Lecture & Demonstration  ·  50 min
"The Touch Contract is not a consent form. A form asks for a signature. The Touch Contract is a conversation — a participant-directed conversation in which the facilitator creates genuine space for the participant to understand what they're agreeing to, to personalize it to their actual body and their actual history, and to retain the ability to change their mind. The conversation must happen before medicine is ingested — not because the regulation requires it, but because after ingestion, the participant cannot consent in the same way. That's not a legal technicality. It is a neurological and ethical reality."
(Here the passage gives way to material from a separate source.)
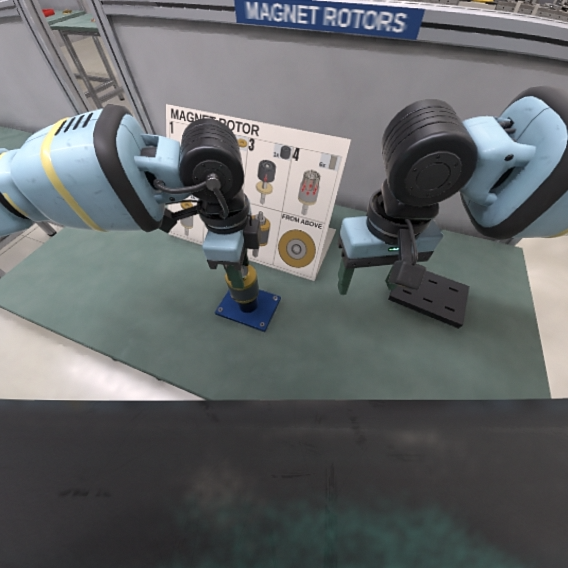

The Touch Contract has six required elements under Colorado regulation. First, participant-directed preferences: the participant specifies what types of touch they are comfortable with, in what locations on the body, and under what conditions. The facilitator does not offer a menu and ask the participant to check boxes — the facilitator opens the space and the participant defines it. Second, grounding and supportive touch options: the facilitator explains what kinds of touch are commonly offered (hand on shoulder, hand on arm, gentle pressure on upper back) and the participant indicates which, if any, feel acceptable. Third, capacity limitations post-ingestion: the facilitator explains directly that after medicine is ingested, the participant's ability to communicate and to revoke consent may be limited. This is not frightening information — it is accurate information. The facilitator also explains that they will check in verbally during the session, that the participant can say "no," "stop," or "not right now" at any time and the facilitator will honor it immediately, and that confusion or inability to respond to a check-in will be treated as a "no." Fourth, the co-facilitator option: the participant is offered the option to request a co-facilitator or second person present for any or all of the session. Fifth, the recording option: the participant is informed that some participants choose to have a video recording made of the session for their own later review or as an additional protection mechanism. Sixth, the opt-out mechanism: the participant is told clearly that the Touch Contract can be revised before the session, that the default if there is any ambiguity is no touch, and that they do not need to agree to any touch to receive the service.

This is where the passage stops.